YÛSUF SURESİ 88. Ayeti Abdullah Parlıyan Meali
Mekke döneminde inmiştir. 111 âyettir. Bu sûrede Yûsuf Peygamberin hayatta karşılaştığı sıkıntılar ve bunlara sabrederek nasıl başarıya ulaştığı anlatılmaktadır. Kur’an’da baştan sona kadar bir tek konuyu anlatan tek sûre budur.

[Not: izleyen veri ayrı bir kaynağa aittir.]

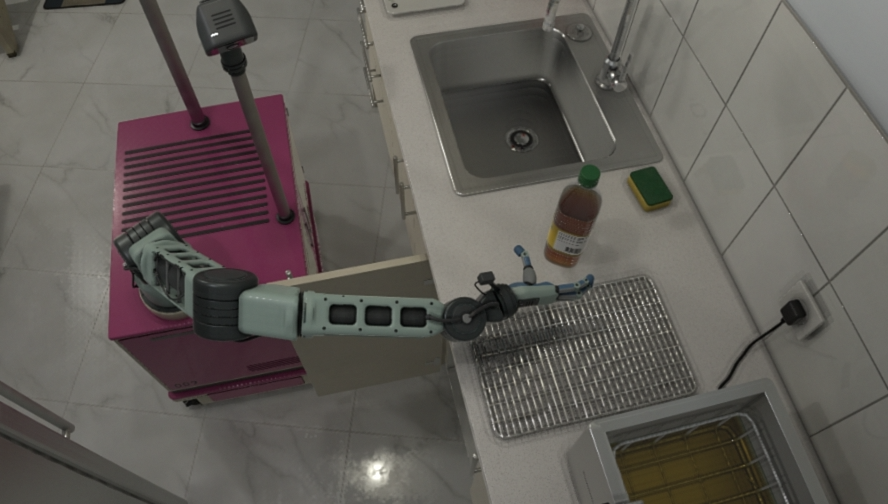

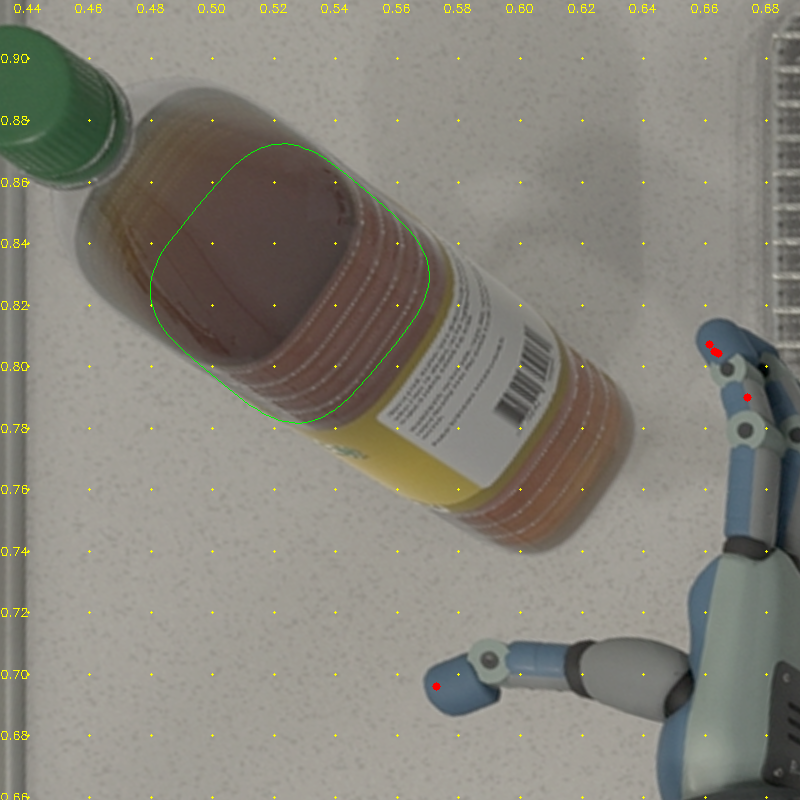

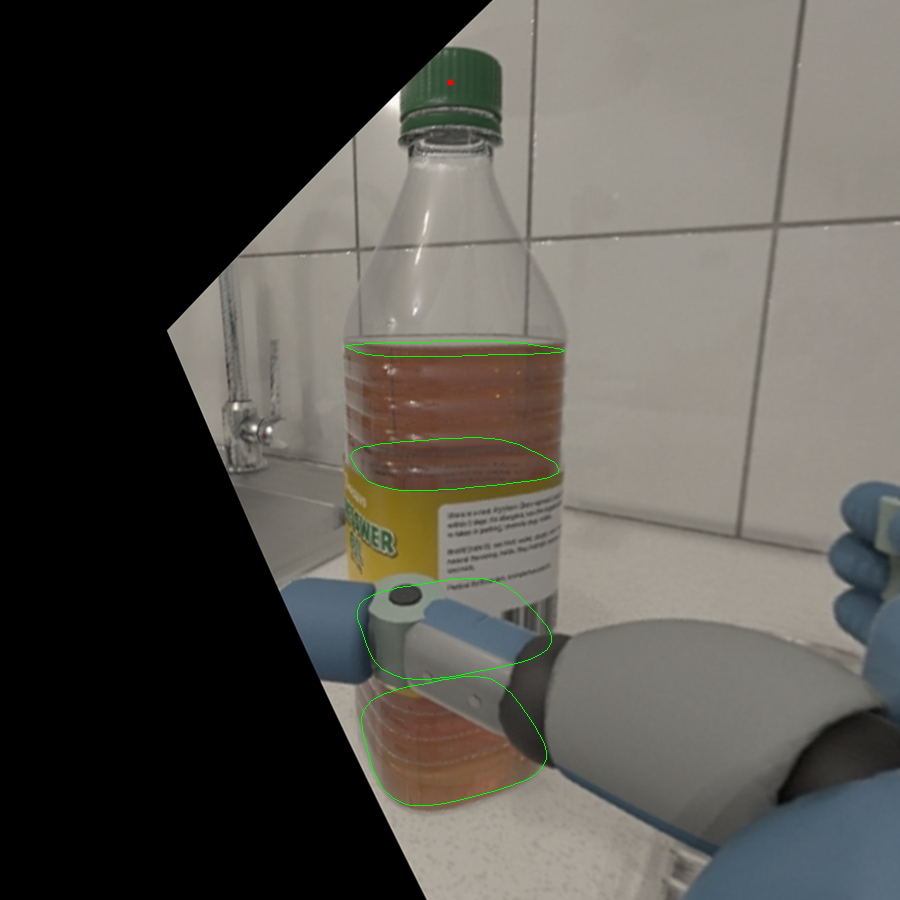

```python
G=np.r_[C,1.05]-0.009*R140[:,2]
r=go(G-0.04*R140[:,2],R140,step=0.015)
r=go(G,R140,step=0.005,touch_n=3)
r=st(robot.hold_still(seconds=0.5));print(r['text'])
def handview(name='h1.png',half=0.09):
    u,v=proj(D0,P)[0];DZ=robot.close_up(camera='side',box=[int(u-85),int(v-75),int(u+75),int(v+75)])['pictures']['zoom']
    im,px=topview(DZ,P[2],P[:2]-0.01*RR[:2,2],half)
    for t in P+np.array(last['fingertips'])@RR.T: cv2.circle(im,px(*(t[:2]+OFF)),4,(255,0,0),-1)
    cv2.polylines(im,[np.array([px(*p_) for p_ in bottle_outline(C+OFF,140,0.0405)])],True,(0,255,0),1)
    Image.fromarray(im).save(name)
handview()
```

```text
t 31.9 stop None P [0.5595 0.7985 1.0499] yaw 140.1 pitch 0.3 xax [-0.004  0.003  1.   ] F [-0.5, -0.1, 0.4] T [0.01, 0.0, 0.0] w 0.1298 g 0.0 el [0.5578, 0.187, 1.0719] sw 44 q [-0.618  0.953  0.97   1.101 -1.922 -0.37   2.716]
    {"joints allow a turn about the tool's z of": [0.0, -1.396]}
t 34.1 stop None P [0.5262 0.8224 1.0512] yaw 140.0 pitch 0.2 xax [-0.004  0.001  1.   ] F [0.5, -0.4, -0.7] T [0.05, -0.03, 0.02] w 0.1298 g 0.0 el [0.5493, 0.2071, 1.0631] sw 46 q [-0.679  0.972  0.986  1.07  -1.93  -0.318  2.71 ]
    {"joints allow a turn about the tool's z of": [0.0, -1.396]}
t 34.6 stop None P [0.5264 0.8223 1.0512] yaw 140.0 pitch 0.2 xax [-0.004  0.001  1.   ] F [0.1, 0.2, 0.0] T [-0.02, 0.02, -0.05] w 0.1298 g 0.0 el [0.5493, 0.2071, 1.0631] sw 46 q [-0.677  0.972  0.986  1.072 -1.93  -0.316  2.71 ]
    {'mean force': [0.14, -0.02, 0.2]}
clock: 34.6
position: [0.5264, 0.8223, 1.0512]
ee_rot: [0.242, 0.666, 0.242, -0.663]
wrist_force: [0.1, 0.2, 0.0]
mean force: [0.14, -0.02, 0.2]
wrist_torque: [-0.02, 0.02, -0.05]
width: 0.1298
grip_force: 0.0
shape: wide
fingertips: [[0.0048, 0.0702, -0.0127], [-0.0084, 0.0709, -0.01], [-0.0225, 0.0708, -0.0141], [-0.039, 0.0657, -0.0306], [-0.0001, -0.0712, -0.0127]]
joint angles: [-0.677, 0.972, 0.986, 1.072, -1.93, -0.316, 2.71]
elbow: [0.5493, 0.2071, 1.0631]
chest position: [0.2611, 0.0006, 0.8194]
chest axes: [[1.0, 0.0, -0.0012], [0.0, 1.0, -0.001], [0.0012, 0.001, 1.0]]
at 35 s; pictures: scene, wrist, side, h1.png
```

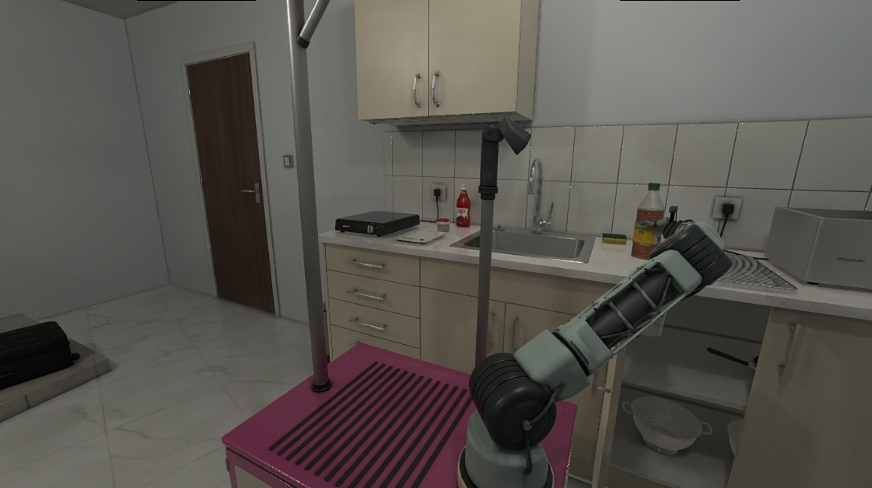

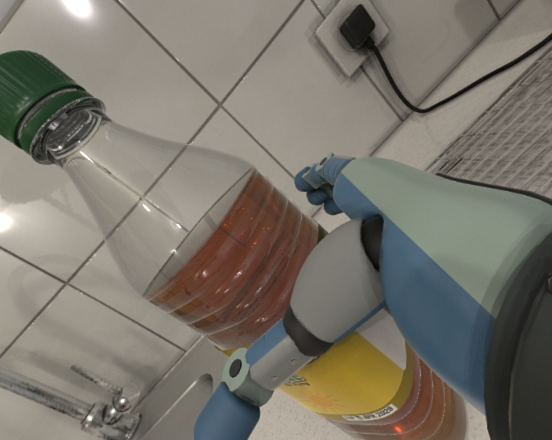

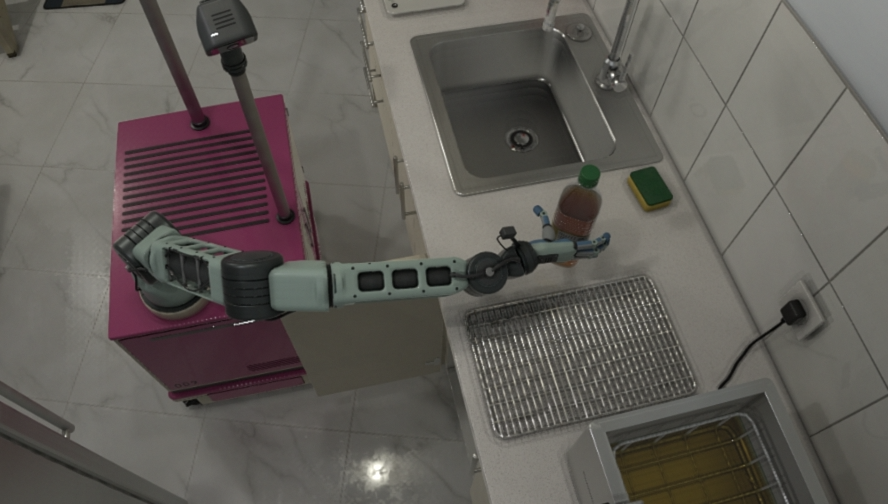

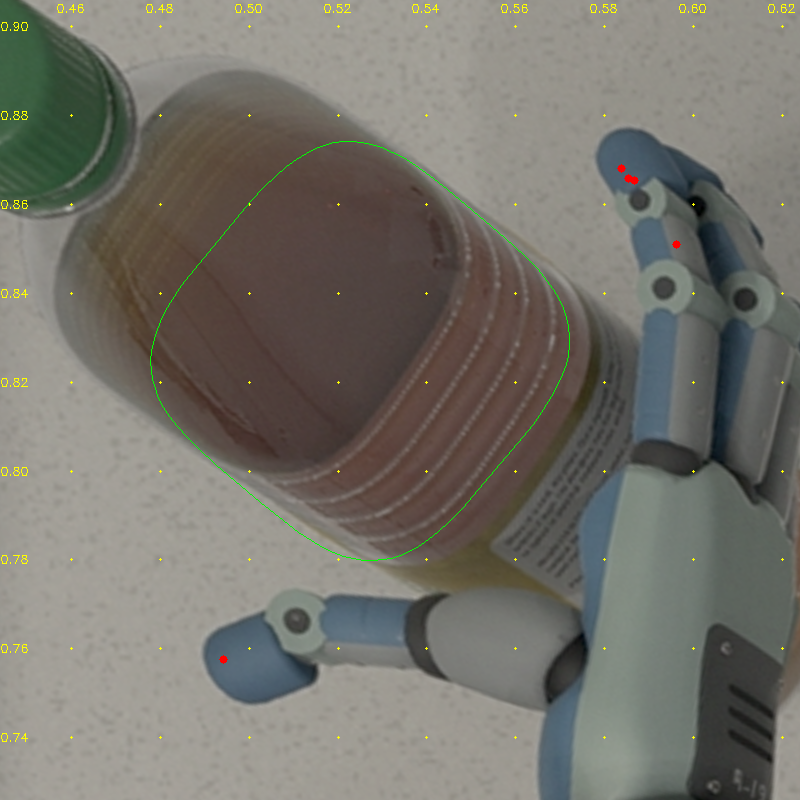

فَلَمَّا دَخَلُواْ عَلَيْهِ قَالُواْ يَا أَيُّهَا الْعَزِيزُ مَسَّنَا وَأَهْلَنَا الضُّرُّ وَجِئْنَا بِبِضَاعَةٍ مُّزْجَاةٍ فَأَوْفِ لَنَا الْكَيْلَ وَتَصَدَّقْ عَلَيْنَآ إِنَّ اللّهَ يَجْزِي الْمُتَصَدِّقِينَ ﴿٨٨﴾
Ayet Transkripsiyonu ve Sade Meali
söz öbeklerinin üzerine farenizi sürükleyerek çevirilerini görebilirsiniz. Çevirileri tablo halinde görmek için buraya tıklayın
Kelime | Türkçe karşılığı |
---|---|
fe lemmâ | böylece, olduğu zaman, olunca |
dehalû | girdiler |
aleyhi | ona (onun yanına, huzuruna) |
kâlû | dediler |
yâ eyyuhâ el azîzu | ey vezir, ey azîz |
messenâ | bize dokundu |
ve ehlenâ | ve ailemize |
ed durru | şiddetli darlık |
ve ci'nâ | ve geldik |
bi | ile |
bidâatin | sermaye |
muzcâtin | önemsiz, az |
fe evfi | artık tam ver |
lenâ | bize |
el keyle | ölçek |
ve tesaddak | sadaka ver, bağışta bulun |
aleynâ | bize |
innallâhe (inne allâhe) | muhakkak ki Allah |
yeczî | karşılığını öder, mükâfatını verir |
el mutesaddikîne | sadaka verenler, tasaddukta bulunanlar |
Bundan sonra onun huzuruna girince şöyle dediler: “Ey azîz! Bize ve ailemize şiddetli darlık dokundu ve biz az sermaye ile geldik. Artık bize ölçeği tam olarak ver ve bize tasadduk et (sadaka ver). Muhakkak ki; Allah sadaka verenlerin mükâfatını verir.”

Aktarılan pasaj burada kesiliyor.